冷え切った皮膚でも抱いといて
 きっと、そういう、雰囲気だった。頬に触れていた神崎の手が、滑るように首の後ろに移動する。呑み込まれるように、流されるように、顔を近づけてくる神崎に、俺はずっと、触れてほしかった。アイスでも、冷たくても、求めてほしかった。アイスだから、冷たいから、その温もりに抱かれたかった。その温もりで溶かしてほしかった。それなのに、神崎に応えるように力を抜いて、受け入れようとしたのに、彼は。俺の期待を残酷に裏切るように、唇が重なる寸前で、やめた。躊躇した。吐息は既に、空気中で交わっていたのに。
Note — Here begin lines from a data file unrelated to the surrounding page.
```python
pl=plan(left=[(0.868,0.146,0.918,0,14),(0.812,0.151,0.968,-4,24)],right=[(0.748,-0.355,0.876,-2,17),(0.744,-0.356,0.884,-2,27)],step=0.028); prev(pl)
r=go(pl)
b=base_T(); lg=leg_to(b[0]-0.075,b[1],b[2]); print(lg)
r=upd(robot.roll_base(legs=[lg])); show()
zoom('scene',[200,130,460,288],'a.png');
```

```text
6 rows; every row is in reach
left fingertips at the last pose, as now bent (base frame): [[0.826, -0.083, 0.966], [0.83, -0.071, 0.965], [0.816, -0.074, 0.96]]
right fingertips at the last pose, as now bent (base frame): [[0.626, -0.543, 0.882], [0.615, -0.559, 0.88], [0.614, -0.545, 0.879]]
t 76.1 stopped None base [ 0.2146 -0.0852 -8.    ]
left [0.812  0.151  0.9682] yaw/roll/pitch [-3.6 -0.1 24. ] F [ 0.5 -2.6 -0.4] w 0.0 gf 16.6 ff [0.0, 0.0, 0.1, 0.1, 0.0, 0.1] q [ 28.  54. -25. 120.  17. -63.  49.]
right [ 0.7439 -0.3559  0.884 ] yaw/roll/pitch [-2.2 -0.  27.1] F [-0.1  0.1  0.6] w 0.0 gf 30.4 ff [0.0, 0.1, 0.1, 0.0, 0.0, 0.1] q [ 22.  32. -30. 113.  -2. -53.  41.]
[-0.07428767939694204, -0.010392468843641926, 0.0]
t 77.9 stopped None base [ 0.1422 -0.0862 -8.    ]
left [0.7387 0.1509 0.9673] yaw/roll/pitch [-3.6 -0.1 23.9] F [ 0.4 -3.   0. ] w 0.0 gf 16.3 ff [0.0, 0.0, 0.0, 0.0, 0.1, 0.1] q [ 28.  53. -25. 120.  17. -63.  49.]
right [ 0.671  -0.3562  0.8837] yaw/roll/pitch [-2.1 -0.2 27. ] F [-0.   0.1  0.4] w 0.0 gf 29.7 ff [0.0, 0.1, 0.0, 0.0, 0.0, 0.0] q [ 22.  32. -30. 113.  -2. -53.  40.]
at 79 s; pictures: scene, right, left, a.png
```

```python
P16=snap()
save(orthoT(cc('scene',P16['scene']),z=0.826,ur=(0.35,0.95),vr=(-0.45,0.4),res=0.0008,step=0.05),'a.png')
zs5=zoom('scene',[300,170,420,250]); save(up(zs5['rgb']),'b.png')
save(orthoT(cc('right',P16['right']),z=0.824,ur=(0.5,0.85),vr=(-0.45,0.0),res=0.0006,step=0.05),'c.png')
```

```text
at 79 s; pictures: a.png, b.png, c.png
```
 近づいて、また、離れる。自分の行動を恥じるように顔を背け、ごめん、と謝ってきそうな雰囲気を醸し出している神崎に、腹の中をぐちゃぐちゃに掻き回されているような苛立ちを覚えた。なんで。どうして。神崎。そこまでしておいて、どうして途中で壁を作るのか。いっそめちゃくちゃに、乱暴に、自分勝手に、自分本位に、抱いてくれたら、嫌いになれるかもしれないのに。恋に、苦しまなくて済むようになるかもしれないのに。

 キスしそうになったことに気まずさを感じている神崎の行動は、矛盾している。唇で触れることを躊躇っているくせに、掴んだ手首は離さないなんて。溢れる何かを我慢するように、その手に力が入っているなんて。

 俺との関係を続ける中で、超えられない一線を、超えてはならない一線を、神崎は自ら引いている。俺は何もしていないのに。敢えて、無防備なまま振る舞っているのに。